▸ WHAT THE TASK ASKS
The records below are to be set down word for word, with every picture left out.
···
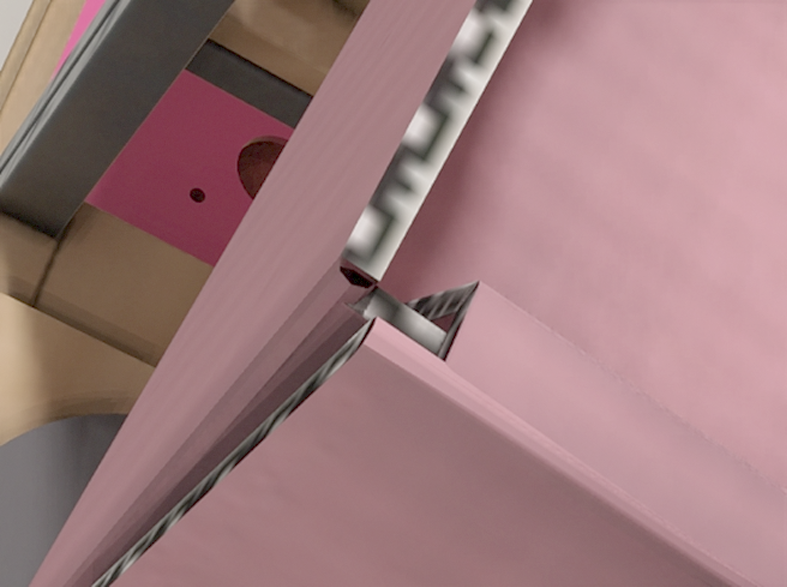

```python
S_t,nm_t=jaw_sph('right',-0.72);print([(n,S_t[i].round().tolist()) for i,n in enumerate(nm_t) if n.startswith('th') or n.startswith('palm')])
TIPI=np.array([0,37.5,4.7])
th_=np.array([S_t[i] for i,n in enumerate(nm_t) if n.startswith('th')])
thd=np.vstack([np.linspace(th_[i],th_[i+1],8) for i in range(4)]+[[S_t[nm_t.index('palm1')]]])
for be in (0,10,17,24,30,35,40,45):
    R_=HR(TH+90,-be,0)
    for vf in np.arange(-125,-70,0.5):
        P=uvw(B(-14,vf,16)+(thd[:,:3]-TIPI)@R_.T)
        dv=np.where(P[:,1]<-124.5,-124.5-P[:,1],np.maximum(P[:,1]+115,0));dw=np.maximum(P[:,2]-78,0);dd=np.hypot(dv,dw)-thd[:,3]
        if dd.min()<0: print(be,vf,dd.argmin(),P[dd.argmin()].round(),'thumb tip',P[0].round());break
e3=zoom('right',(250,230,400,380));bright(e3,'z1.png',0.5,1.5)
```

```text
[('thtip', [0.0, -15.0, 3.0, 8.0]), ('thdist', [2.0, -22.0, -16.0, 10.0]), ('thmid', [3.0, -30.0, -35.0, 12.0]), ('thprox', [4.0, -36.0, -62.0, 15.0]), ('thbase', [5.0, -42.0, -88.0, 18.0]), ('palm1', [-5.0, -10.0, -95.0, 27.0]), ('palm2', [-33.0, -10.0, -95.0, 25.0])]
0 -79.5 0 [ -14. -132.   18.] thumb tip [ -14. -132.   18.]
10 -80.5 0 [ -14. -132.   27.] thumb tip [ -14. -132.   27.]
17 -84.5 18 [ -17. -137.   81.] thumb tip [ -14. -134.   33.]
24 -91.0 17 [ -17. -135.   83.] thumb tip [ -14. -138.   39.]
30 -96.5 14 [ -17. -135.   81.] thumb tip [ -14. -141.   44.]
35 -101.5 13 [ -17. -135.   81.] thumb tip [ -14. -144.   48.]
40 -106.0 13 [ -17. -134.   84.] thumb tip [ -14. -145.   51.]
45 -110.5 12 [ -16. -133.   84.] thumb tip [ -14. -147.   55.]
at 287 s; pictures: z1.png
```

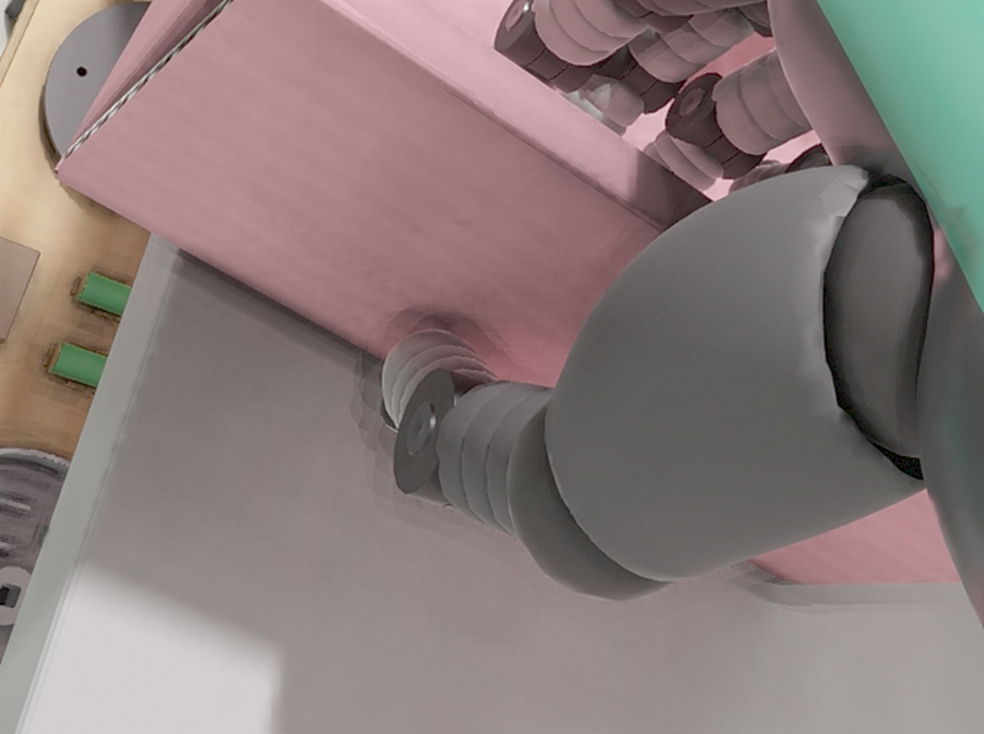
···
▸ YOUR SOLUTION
```python
S_t,nm_t=jaw_sph('right',-0.72);print([(n,S_t[i].round().tolist()) for i,n in enumerate(nm_t) if n.startswith('th') or n.startswith('palm')])
TIPI=np.array([0,37.5,4.7])
th_=np.array([S_t[i] for i,n in enumerate(nm_t) if n.startswith('th')])
thd=np.vstack([np.linspace(th_[i],th_[i+1],8) for i in range(4)]+[[S_t[nm_t.index('palm1')]]])
for be in (0,10,17,24,30,35,40,45):
    R_=HR(TH+90,-be,0)
    for vf in np.arange(-125,-70,0.5):
        P=uvw(B(-14,vf,16)+(thd[:,:3]-TIPI)@R_.T)
        dv=np.where(P[:,1]<-124.5,-124.5-P[:,1],np.maximum(P[:,1]+115,0));dw=np.maximum(P[:,2]-78,0);dd=np.hypot(dv,dw)-thd[:,3]
        if dd.min()<0: print(be,vf,dd.argmin(),P[dd.argmin()].round(),'thumb tip',P[0].round());break
e3=zoom('right',(250,230,400,380));bright(e3,'z1.png',0.5,1.5)
```

```text
[('thtip', [0.0, -15.0, 3.0, 8.0]), ('thdist', [2.0, -22.0, -16.0, 10.0]), ('thmid', [3.0, -30.0, -35.0, 12.0]), ('thprox', [4.0, -36.0, -62.0, 15.0]), ('thbase', [5.0, -42.0, -88.0, 18.0]), ('palm1', [-5.0, -10.0, -95.0, 27.0]), ('palm2', [-33.0, -10.0, -95.0, 25.0])]
0 -79.5 0 [ -14. -132.   18.] thumb tip [ -14. -132.   18.]
10 -80.5 0 [ -14. -132.   27.] thumb tip [ -14. -132.   27.]
17 -84.5 18 [ -17. -137.   81.] thumb tip [ -14. -134.   33.]
24 -91.0 17 [ -17. -135.   83.] thumb tip [ -14. -138.   39.]
30 -96.5 14 [ -17. -135.   81.] thumb tip [ -14. -141.   44.]
35 -101.5 13 [ -17. -135.   81.] thumb tip [ -14. -144.   48.]
40 -106.0 13 [ -17. -134.   84.] thumb tip [ -14. -145.   51.]
45 -110.5 12 [ -16. -133.   84.] thumb tip [ -14. -147.   55.]
at 287 s; pictures: z1.png
```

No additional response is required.